Sayada riu e Pettikin o invejou. De qualquer modo, pensou, com o coração disparando, o vôo da Alitalia de Paula deve estar voltando a qualquer momento... o que eu não daria para que os seus olhos se iluminassem por mim como os de Sayada pelo M'sieur Sedução.
É melhor ir com calma, Charlie Pettikin. Você poderia fazer papel de idiota. Ela tem 29 anos, você tem 56, e só conversou com ela umas poucas vezes. Sim. Mas ela me excita mais do que eu me lembro de ter-me sentido excitado há anos e agora eu posso entender por que Tom Lochart se apaixonou por Xarazade.
A campainha do transmissor-receptor de alta freqüência que estava na mesinha começou a tocar. Ele se levantou e aumentou o volume.
— QG de Teerã, vá em frente!
— Aqui é o capitão Ayre em Kowiss para o capitão McIver. Urgente. — A voz estava baixa e acompanhada de estática.
— Aqui é o capitão Pettikin, o capitão McIver não está aqui no momento. Você está em dois por cinco. — Era uma medida, de um a cinco, relativa à força do sinal. — Posso ajudar?
— Alerta Um. Jean-Luc resmungou.
— O que há entre Freddy e você? Capitão Ayre e capitão Pettikin?
— É apenas um código — disse Pettikin, distraidamente, olhando para o aparelho, e a atenção de Sayada aumentou. — Está apenas sendo desenvolvido e significa que alguém está presente ou está ouvindo, alguém que não deveria estar.
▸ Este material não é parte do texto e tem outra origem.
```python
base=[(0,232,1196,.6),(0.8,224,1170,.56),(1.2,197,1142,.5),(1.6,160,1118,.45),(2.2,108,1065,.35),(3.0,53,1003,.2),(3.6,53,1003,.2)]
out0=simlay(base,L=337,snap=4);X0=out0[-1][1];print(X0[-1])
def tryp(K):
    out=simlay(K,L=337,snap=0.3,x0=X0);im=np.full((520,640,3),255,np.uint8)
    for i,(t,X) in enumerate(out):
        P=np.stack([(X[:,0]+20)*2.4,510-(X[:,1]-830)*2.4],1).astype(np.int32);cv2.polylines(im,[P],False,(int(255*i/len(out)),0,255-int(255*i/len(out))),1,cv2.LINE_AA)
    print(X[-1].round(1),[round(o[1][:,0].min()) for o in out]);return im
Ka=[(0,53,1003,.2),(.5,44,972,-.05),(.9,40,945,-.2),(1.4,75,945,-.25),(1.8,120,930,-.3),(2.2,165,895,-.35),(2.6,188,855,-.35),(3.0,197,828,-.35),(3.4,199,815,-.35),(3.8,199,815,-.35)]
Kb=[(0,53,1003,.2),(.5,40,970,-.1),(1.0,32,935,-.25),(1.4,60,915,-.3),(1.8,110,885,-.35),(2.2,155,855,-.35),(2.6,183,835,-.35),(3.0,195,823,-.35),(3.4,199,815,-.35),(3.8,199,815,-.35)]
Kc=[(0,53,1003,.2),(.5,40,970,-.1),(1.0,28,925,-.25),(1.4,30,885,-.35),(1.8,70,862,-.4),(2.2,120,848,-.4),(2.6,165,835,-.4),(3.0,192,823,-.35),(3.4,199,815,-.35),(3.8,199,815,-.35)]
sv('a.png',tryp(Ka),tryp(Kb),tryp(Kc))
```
Um inimigo. Respondendo com a mesma formalidade, você dá a entender que compreendeu a mensagem.
— Isso é muito inteligente — disse Sayada. — Vocês têm muitos códigos, Charlie?
— Não, mas estou começando a desejar que tivéssemos. É horrível não saber o que está acontecendo na realidade. Nenhum contato direto, nenhuma correspondência, nem telefones e o telex uma droga com tantos malucos armados se metendo conosco. Por que eles não entregam as armas e nos deixam viver em paz?
O HF zumbia sem parar. Lá fora, o dia estava nublado e feio, com as nuvens prometendo mais neve, e a luz do cair da tarde fazia os telhados e até as montanhas parecerem sem vida. Eles esperaram impacientemente.
— Aqui é o capitão Ayre de Kowiss... — Mais uma vez a voz estava acompanhada de estática e eles tiveram que se concentrar para poder ouvir. — ...primeiro vou transmitir uma mensagem recebida de Zagros Três há poucos minutos atrás, do capitão Gavallan. — Jean-luc ficou tenso. — A mensagem dizia exatamente: "Pan pan pan" — o sinal de socorro da aviação aérea internacional que vinha logo abaixo de Mayday. — "Acabei de ser informado pelo komiteh local que não somos mais persona grata em Zagros e que devemos evacuar da área todos os estrangeiros das nossas plataformas, dentro de 48 horas, senão... Solicito instruções imediatas". Fim da mensagem. Você anotou?